At LLVM IR level the ICP pass sees virtual function calls as normal
indirect calls, and proceeds as in the first example. Currently ICP is
oblivious to vtables and virtial function support. On a more complicated
example found in eon benchmark, one future enhancement is to identify that
an indirect call is virtual and change the comparison (shown at a higher
IR level) from

  if (ptr->foo == A::foo)
to
  if (ptr->_vptr == A::_vtable)

This will sink one load from the original block into the less frequently
executed if.false block. This opportunity was found by Balaram Makam.


4. New enhancement patch
-------------------------
Currently our implementation has the following shortcomings:
a. Our heuristics do not depend on the global information on function
counts. It could be that none of the indirect call sites are contributing
highly to the overall calls. Because our current implementation is
deciding what to inline based on the indirect call site sum only, it could
be inlining functions that are in essence cold when all functions in the
source base are considered. This situation will be improved when the
function entry profile counts become available in llvm IR.

b. Current implementation only transforms the first hot target, the rest
of the targets are never considered even if they are relatively hot.

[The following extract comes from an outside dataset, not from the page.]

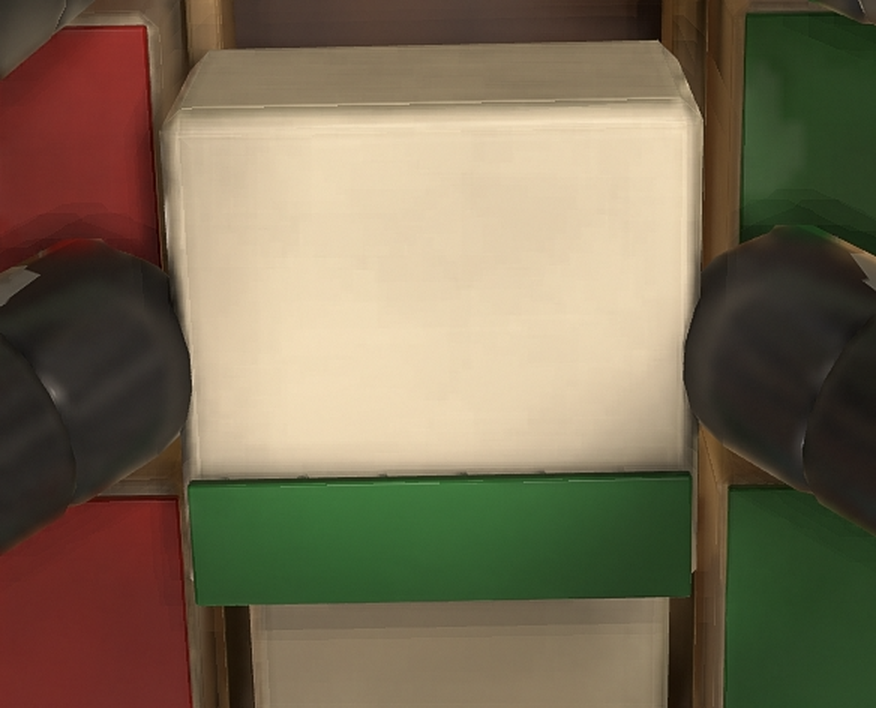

We are evaluating a new solution which depends on the
presence/availability of functions counts in clang. We form a sorted
multiset of all functions counts. A given indirect target is considered
for inlining if the target’s count at the call site falls within one of
the ranges that form the top 0-10%, 10-20% or 20-30% of the sorted
multiset.  We’ve added checks which become stricter as the target count
falls farther away from the top most called 10%, 20% or 30% of all
functions respectively.

Targets that are classified as making calls to one of the top most called
30% of the functions receive inline hints.  Inline hints are communicated
from clang down to LLVM in metadata. Then, on the LLVM side the
transformation pass uses the metadata field for the hint to add an inline
hint at the transformed call site.

-------------------------
[1] G. Aigner and U. Hölzle. Eliminating virtual function calls in C++
programs. ECOOP, 1996.
[2] X. Li, R. Ashok, R. Hundt. Lightweight Feedback-Directed Cross-Module
Optimization. CGO, 2010.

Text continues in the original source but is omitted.